Despite the success of the film, Cregger isn’t all that interested in further exploring his story, especially with a prequel, but his reasons are more than understandable.
“I think it would have to tell the story of Frank [Richard Brake], and I’m personally not interested in making a movie about a man who abducts women,” Cregger says. “I don’t want to watch that guy for an hour and a half.”
In a recent conversation with THR, Cregger also explains why he considers his antagonist, “The Mother,” to be the film’s most sympathetic character.
So were you the victim of a double-booked Airbnb? Is that what sparked this idea?

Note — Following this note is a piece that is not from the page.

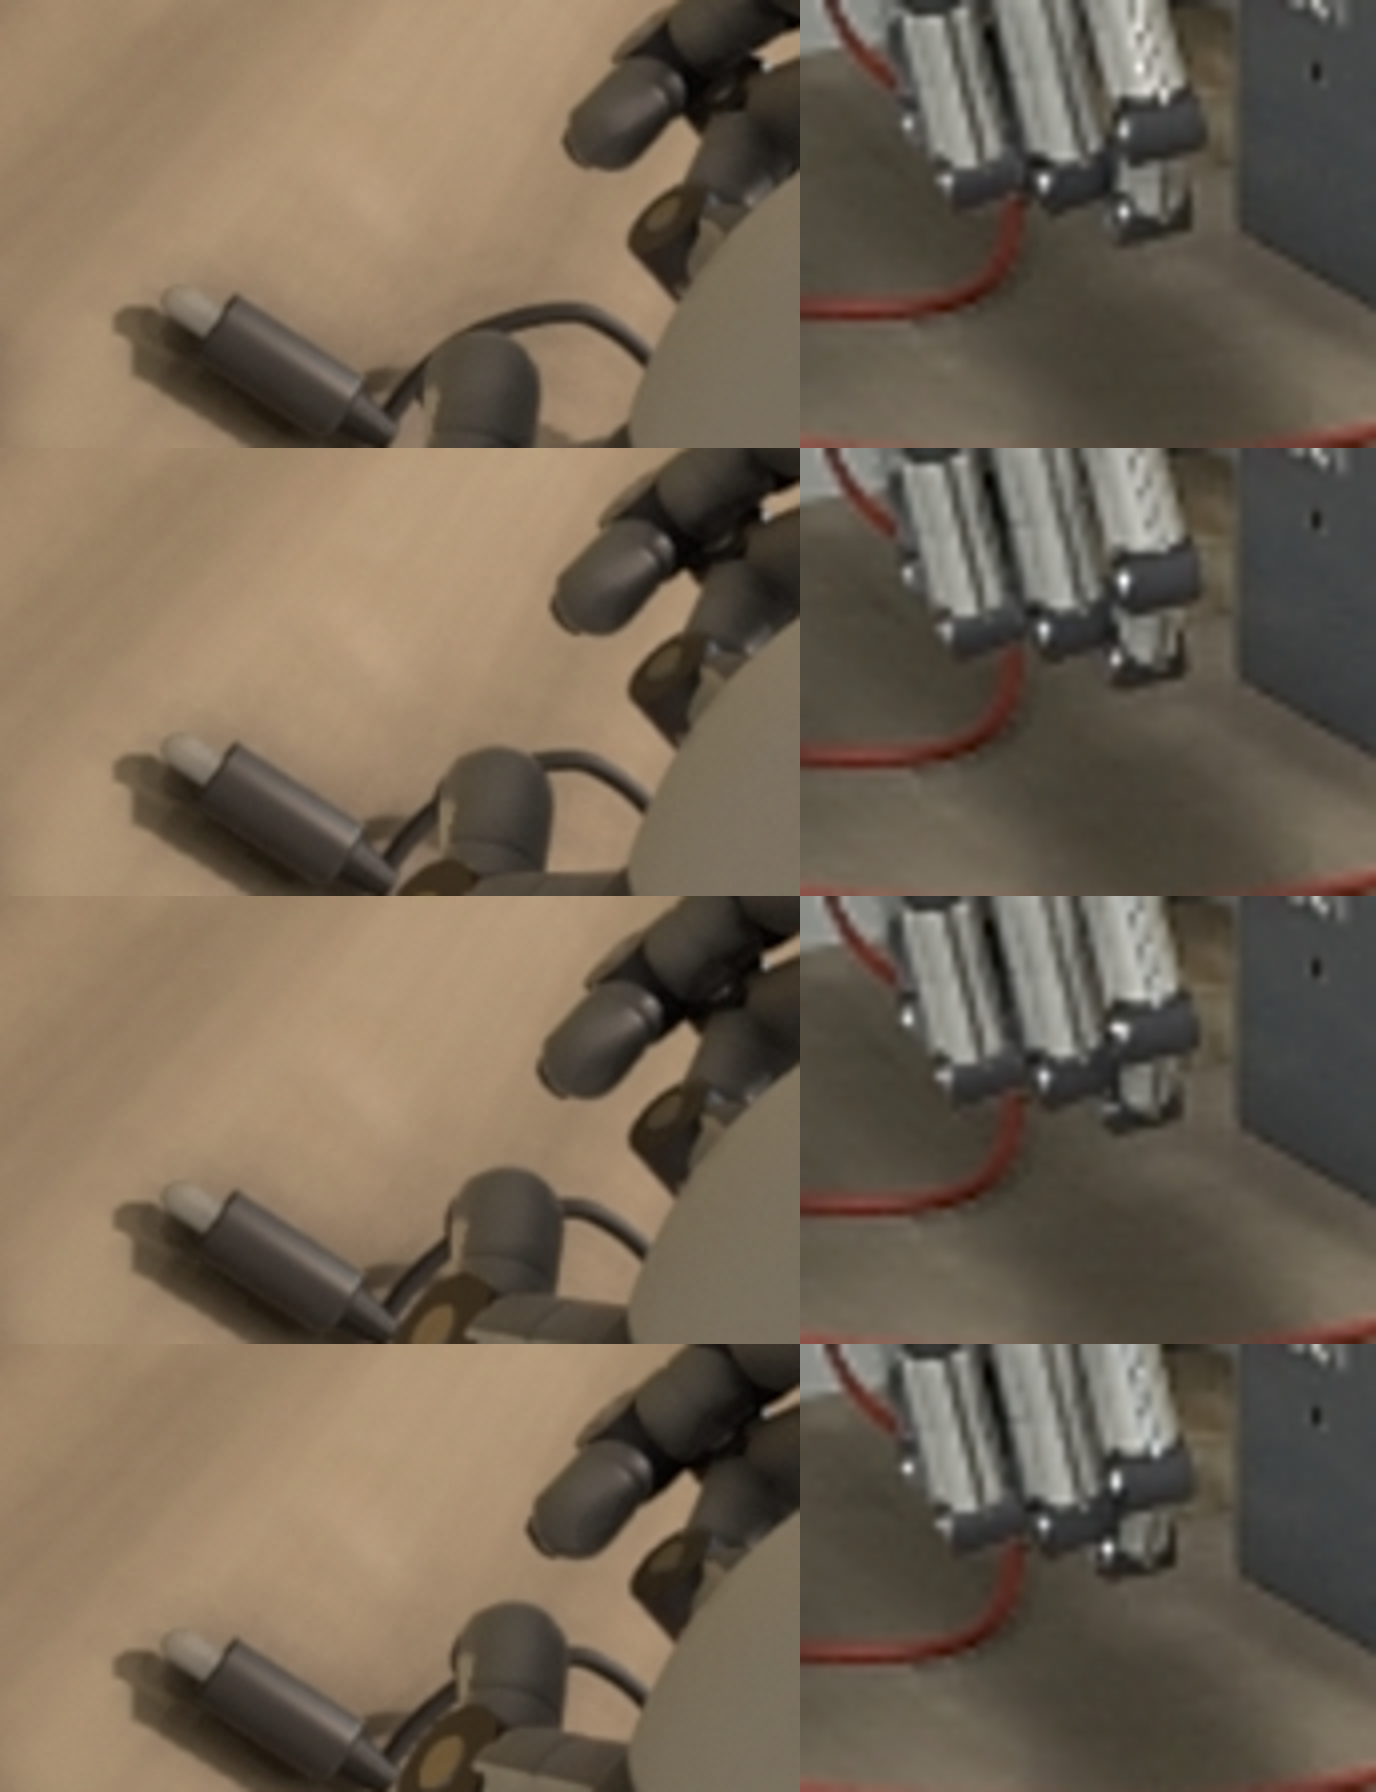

I wasn’t victim to a double-booked Airbnb. I was a host, and I would use Vrbo and Airbnb. So I was always worried that I would double book someone else, which would be terrible. But I went to a wedding one time, and I booked an Airbnb. And when I got there really late at night, it was a really bad neighborhood, and the lockbox code didn’t work. So it was really scary, and I was out there on the street for half an hour. It was just sketchy as hell. I remember a cop drove by, and I flagged him down. I was like, “I’m going to break into this building. I just want you to know I’m supposed to be in there so you don’t arrest me.” And he was like, “Don’t break into the building.” (Laughs.) So I ended up having to go find another place to stay. That actually wasn’t the inspiration for this movie, unless it subconsciously played into it, but I’ve had some friction with Airbnb. I don’t have a bone to pick with them or anything. I still use them and like them.

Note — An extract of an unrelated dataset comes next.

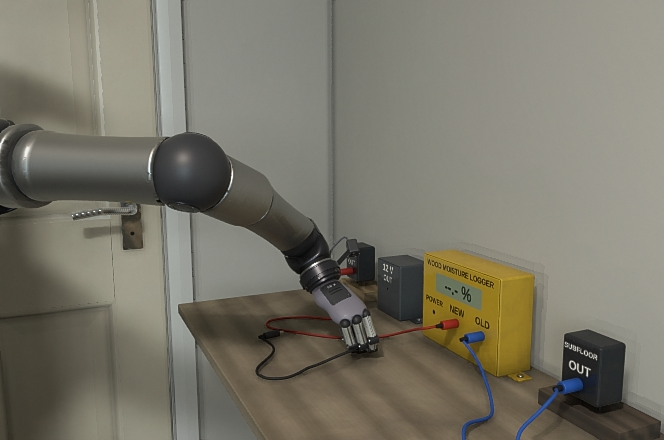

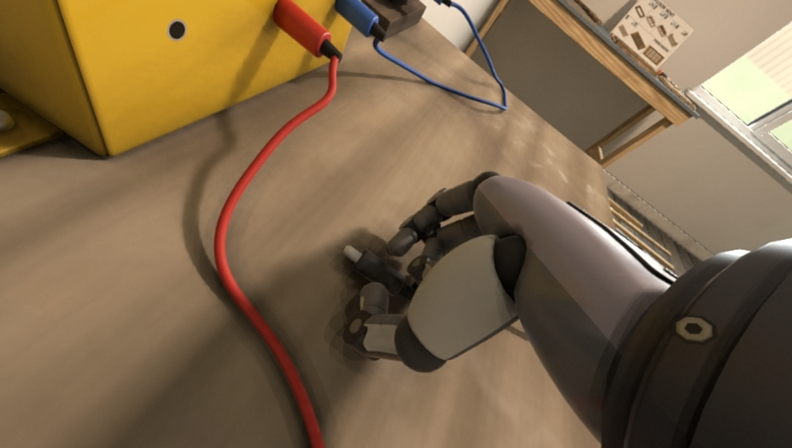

I love how you used our history with Bill Skarsgard’s work to ultimately throw us a curveball. His character really did mean well in the end. Did you write Keith knowing you absolutely had to cast someone with a body of work that would make us suspicious right off the bat?
No, I didn’t write any actors into this. I didn’t dare think about it. I didn’t write this to be a movie, honestly. I just wanted to write a scene. So that double-booked Airbnb thing was just an exercise for me to play and have fun writing, in a way that a little kid colors with crayons. When I was writing the movie, Keith was a bad guy. I thought that’s where it was headed. And when Tess [Georgina Campbell] went downstairs with him, I was like, “Okay, whatever he is going to do, we should probably do it now.” But then I just had this moment where I was like, “This sucks. Everyone is going to expect him to do something, but I can’t think of anything that would fulfill what our imagination is.” I was out of gas. I was like, “I’m dead,” and I just stared at the screen.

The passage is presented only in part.